This is interesting. Does it come from the past experience with another product?
I have SaaS, and cheap monthly plans definitely create problems: higher infrastructure costs to host them, and lots of support tickets (why people who pay less tend to have lots of questions?). However, they pay money so it’s sort of OK. I probably should think of allowing only 6 or 12 month payments for cheap plans and see how it goes.
Yes. My experience with desktop software https://www.perfecttableplan.com/ is also that customers who pay the least often make the most support requests.
I’ve had this, people happy to pay $19/mth, but only if I spend 30 hours to build a new feature for them.
And even after you build that feature they still need to “think more” and disappear
A mistake I’ve made perhaps twice… I learnt the hard way to ignore comments like “if you add this thing then I’ll buy your software and so will five of my buddies”
People liek this are often all talk.
I usually tell people they should base their purchasing decision on what the software does now.
If I think something is a good idea or if lots of people ask for it, I might implement it. But not just to get 1 or 2 sales.

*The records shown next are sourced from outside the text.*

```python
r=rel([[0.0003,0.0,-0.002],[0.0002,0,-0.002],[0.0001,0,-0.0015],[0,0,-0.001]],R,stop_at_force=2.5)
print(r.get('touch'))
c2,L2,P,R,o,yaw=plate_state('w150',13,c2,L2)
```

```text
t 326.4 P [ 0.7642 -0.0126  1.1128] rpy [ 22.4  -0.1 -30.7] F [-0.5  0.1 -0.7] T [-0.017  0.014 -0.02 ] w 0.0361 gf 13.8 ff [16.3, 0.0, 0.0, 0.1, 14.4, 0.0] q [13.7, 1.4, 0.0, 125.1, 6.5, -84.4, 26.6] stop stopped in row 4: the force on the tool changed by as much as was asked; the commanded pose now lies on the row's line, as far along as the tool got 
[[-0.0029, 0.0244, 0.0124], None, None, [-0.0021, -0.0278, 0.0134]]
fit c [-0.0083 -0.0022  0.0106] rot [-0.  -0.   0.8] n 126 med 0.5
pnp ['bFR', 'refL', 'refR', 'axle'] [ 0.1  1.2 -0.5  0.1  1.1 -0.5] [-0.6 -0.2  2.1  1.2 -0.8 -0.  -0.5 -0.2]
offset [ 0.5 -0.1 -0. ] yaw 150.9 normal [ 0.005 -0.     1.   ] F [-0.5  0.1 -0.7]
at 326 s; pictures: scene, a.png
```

FYI I just released v1.1.0 and this includes a Javascript transform type. So you can now write your own custom transforms in Javascript.

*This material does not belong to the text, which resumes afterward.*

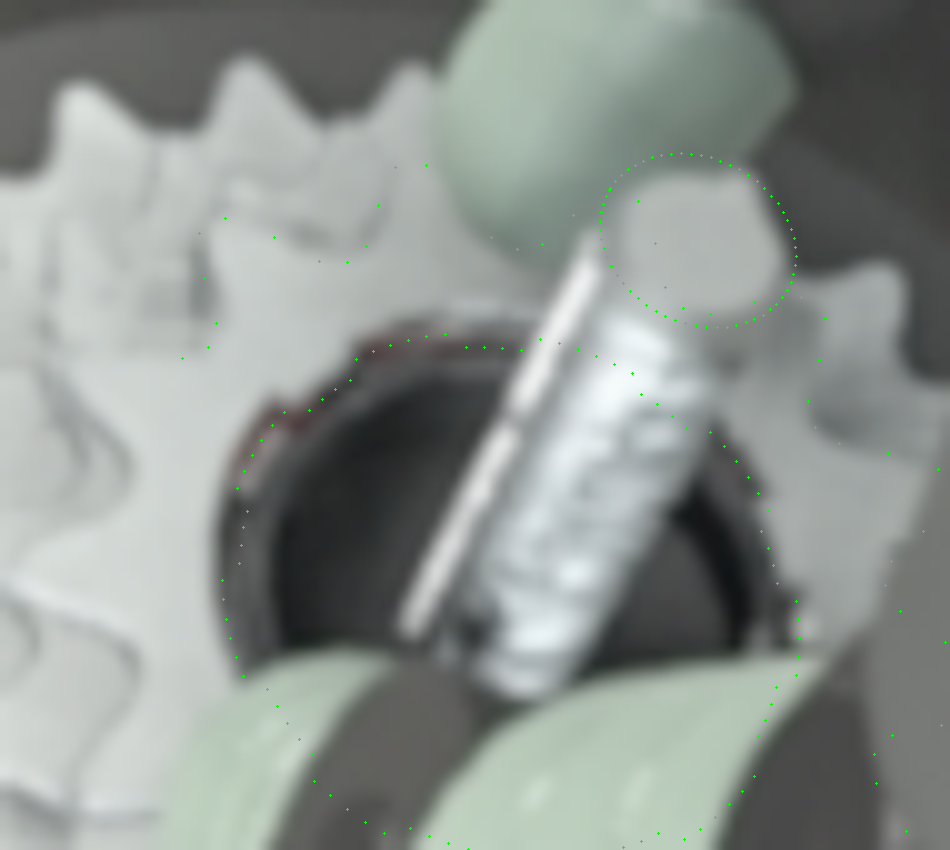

Currently I am not exposing any application objects to the Javascript engine. But you can use standard Javascript functions for maths, date etc. Javascript is one of my least favourite languages, but this new feature does add a lot of flexibility. It is also surprisingly fast (simple Javscript transform to multiply 2 columns took 0.03 seconds on a 100k row dataset).
BTW I got quite a lot of resistance to a yearly sub. So I switched back to the trusted one-time fee (+paid major upgrades). I may try to reintroduce subscriptions further down the line.
It’s great to hear your experience @Andy
So I wonder whether there is any evidence that doing both is a bad practice? Starting the customer on a lower one time price and then encouraging a subscription for a subset of features; or somehow implementing something similar to the “free to play with in-app purchase” model which is popular in the games industry!?
Here is an idea, let customers buy the basic product at a one time fixed price or even free and give them a number of “credit points”. Then assign credit points to different “paid” functionalities and reduce customer’s credit points each time they use a paid function.
Just like how mobile network operators work, after a while you can show the more frequent users that they are just better off with a subscription that ends up cheaper for them.
Sounds complicated. And hard to enforce with desktop software, where you might not always have an Internet connection. I am trying hard to keep everything simple, both for my sake and for the customers’ sake. Also in line with the ‘Easy’ positioning.